We are already finding that this is a highly controversial issue with the public, and we have had a great deal of support. These are capitalist companies who care about the illusion of self-image, they don’t want to be linked to slavery, they don’t want customers boycotting them, and they certainly don’t want people picketing their stores.

At the first Campaign Against Prison Slavery conference on 1 February it was decided to hold a Day of Action to highlight the use of prison slavery by the large high-street chain Wilkinson’s, who despite trying to portray themselves as a company with ethics, are in fact a ruthless anti-union one, who run their stores with minimal staff whose wages they have recently cut.

The Wilkinson’s Day of Action was held on 5 April, with pickets of the Nottingham, Worthing, Leeds, Birmingham, and Luton stores. We distributed thousands of leaflets, put up posters, held up banners and placards exposing Wilkinson’s and generally made our presence felt. All the actions were extremely successful in terms of public interest and support, and Wilkinson’s management were clearly very upset by them.

Encouraged by the support, more Wilkinson’s pickets were quickly organised – on May Day in Leeds, Birmingham, Stratford and Blackwood (Gwent) on 3 May in Worthing, and on 10 May at Headingley. More are planned: for example, on Saturday 24 June there will be a national picket of Wilkinson’s in Leeds city centre, which we’d like as many people as possible to attend. The Birmingham group plans to picket Winson Green prison to highlight the issue, and the Leeds group hopes to picket Armley.

There are Wilkinson’s stores all over the country, so it is easy enough for activists to organise their own actions. Just a few people with leaflets and placards helps to highlight what this company is doing. Let’s keep up the pressure.

We are already getting information from prisoners on other companies exploiting prison slavery. For example, we know Virgin is using prisoners at Lewes to pack headphones for their airline, while Ford prisoners are doing laundry for Butlins. The company who were using prisoners to fold paper party hats at Full Sutton was the Bishop Auckland firm, Thompsons Xmas Company, but prisoners there are currently working for Ard Electronics (tel: 01282 683000). Industrial Rubber plc (Fielder Drive, Fareham, Hants; tel: 01329 287955) is exploiting prisoners at several prisons, using them to do particularly mind-numbing work trimming rubber mouldings.
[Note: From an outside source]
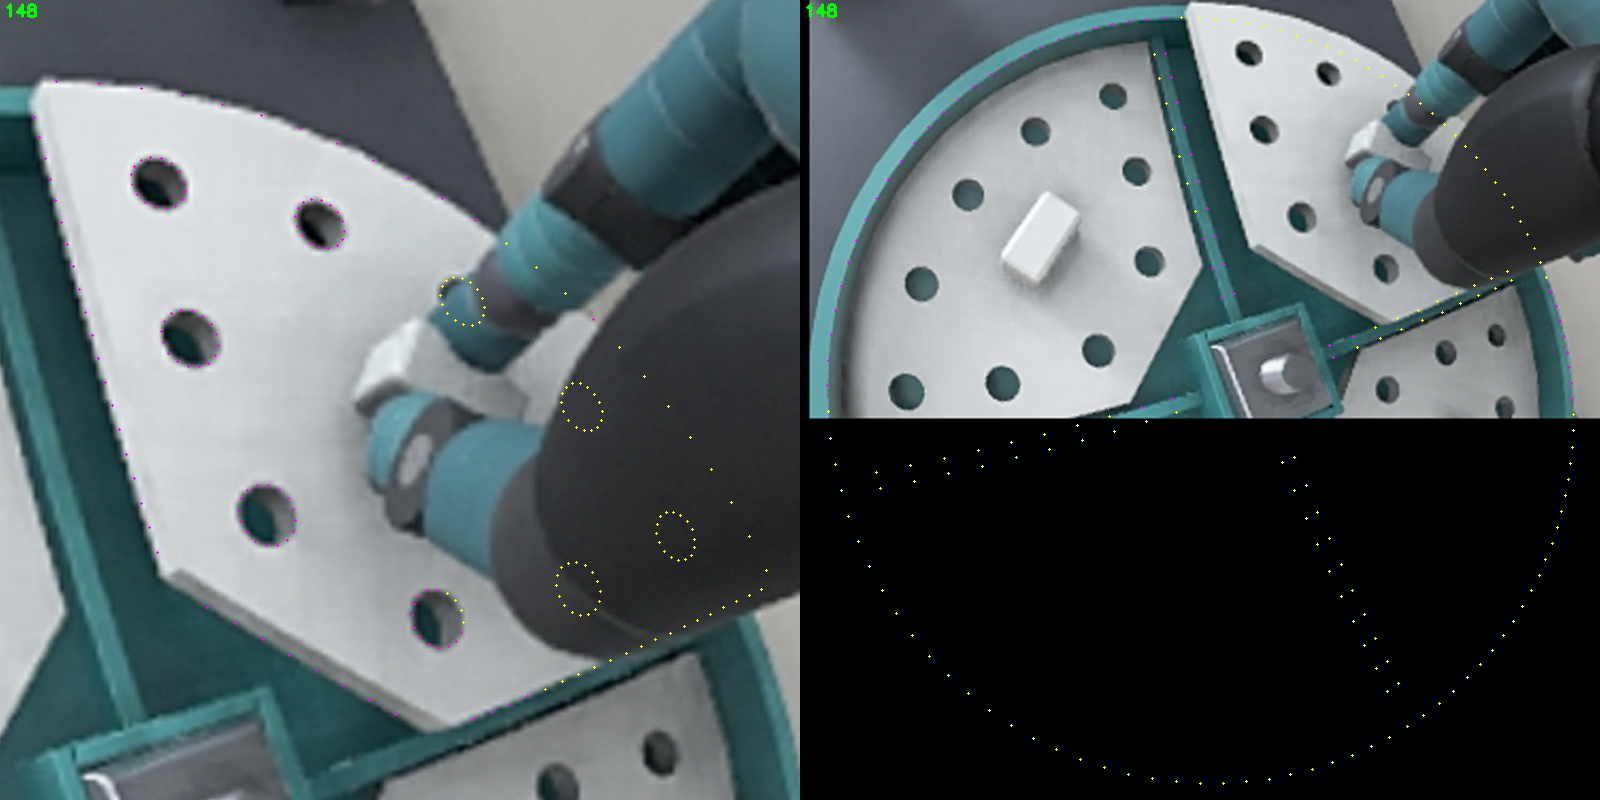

A relatively recent development in the prison slavery market is the use of prisoners to operate computers. In Rye Hill, for example, internet company Summit Media pays prisoners £9 per week, but charges its customers over £50,000 for two to three weeks’ work. On its website Summit Media stresses its reliability, but this sits incongruously with its use of slave labour. Readers may recall the fuss a couple of years ago when data from the 1901 census was posted on the internet; people were keen to find out what their ancestors were up to and the site was proving hugely popular. However it was quickly closed down when it was discovered that the data it contained was worthless – hardly surprising considering prisoners had been forced to input it!
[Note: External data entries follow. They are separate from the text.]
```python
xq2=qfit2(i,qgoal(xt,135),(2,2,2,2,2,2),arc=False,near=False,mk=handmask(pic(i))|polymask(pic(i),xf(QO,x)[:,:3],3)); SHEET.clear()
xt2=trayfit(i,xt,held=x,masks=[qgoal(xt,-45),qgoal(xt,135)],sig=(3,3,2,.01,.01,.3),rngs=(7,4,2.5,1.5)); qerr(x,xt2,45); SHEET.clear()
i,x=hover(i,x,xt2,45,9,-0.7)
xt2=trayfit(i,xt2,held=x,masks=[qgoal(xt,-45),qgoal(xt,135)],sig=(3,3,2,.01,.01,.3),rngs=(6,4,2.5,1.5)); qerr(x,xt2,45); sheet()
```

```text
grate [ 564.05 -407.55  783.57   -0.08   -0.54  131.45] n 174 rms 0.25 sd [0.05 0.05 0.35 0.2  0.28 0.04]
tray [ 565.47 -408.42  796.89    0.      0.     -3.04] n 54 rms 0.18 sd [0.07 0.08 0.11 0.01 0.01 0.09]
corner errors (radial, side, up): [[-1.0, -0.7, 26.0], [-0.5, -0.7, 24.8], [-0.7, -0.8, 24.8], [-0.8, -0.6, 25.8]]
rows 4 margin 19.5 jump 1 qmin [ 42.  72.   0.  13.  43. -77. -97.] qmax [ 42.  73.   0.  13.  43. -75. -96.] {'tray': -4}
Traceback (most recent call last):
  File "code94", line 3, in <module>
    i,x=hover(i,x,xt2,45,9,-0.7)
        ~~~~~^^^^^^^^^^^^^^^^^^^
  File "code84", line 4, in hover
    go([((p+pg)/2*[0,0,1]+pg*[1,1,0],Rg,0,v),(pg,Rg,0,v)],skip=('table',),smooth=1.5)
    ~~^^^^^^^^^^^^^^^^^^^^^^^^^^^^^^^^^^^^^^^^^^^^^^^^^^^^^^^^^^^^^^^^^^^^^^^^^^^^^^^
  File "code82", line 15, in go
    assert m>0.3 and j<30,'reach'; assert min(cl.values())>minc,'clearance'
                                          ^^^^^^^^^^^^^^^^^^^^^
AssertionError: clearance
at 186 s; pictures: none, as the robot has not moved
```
There’s a lesson to be learned from this: prison labour is only exploitable because it is judged reliable by greedy companies. By joining together in the Campaign Against Prison Slavery, activists on both sides of the bars can hopefully change things and reject prison slavery and the Prison Industrial Complex.
If you have information on companies using prison labour and/or would like to get involved in the campaign, please get in touch.

Mark Barnsley

Campaign Against Prison Slavery,
The Cardigan Centre, Cardigan Road, Leeds, LS6 1LJ
Double indemnity
Since the European Court of Human Rights ruled last summer in the case of Ezeh and Connors that it was unlawful for prison governors to add extra days onto prisoners’ sentences as a disciplinary punishment, there has been a sharp increase in the use of cellular confinement as an alternative.

The number of days’ cellular confinement that can be given has been increased from 14 to 21. In addition, a range of other new punishments has been made available to prison governors. There is a new punishment of being removed from your wing or unit for up to 28 days, and the maximum stoppage of earnings has increased from 42 to 84 days for a single offence.

The Prison Service could not be seen to be weakened by the European Court ruling and it came as no surprise that as soon as governors stopped being allowed to add extra time onto a prisoner’s sentence for atrocities such as refusing a direct order or having an extra sachet of butter, additions were made to the existing bag of tricks at their disposal.

However, with the introduction of independent adjudicators to try disciplinary offences previously dealt with by governors, the Prison Service has far from lost its most effective weapon, as adjudicators can give all the same range of newly strengthened punishments that governors can, in addition to being able to give punishments of up to 42 extra days imprisonment.

Cellular confinement has, for many years, left a sour taste in the mouths of prisoners, who see it as a way of the system extracting a pound of flesh when the evidence to support the charge is very weak. Although the finding of guilt may be overturned on appeal and struck from the prisoner’s record, the punishment will already have been served. Under the new system, governors decide whether an offence is likely to merit a punishment of added days and should therefore be referred to an independent adjudicator. With an increased number of days’ cellular confinement, and a new non-retractable punishment of ‘removal from the wing’, many prisoners will be wondering whether, in cases where the evidence is weak, governors will avoid referring them to the adjudicators and will deal with them themselves instead.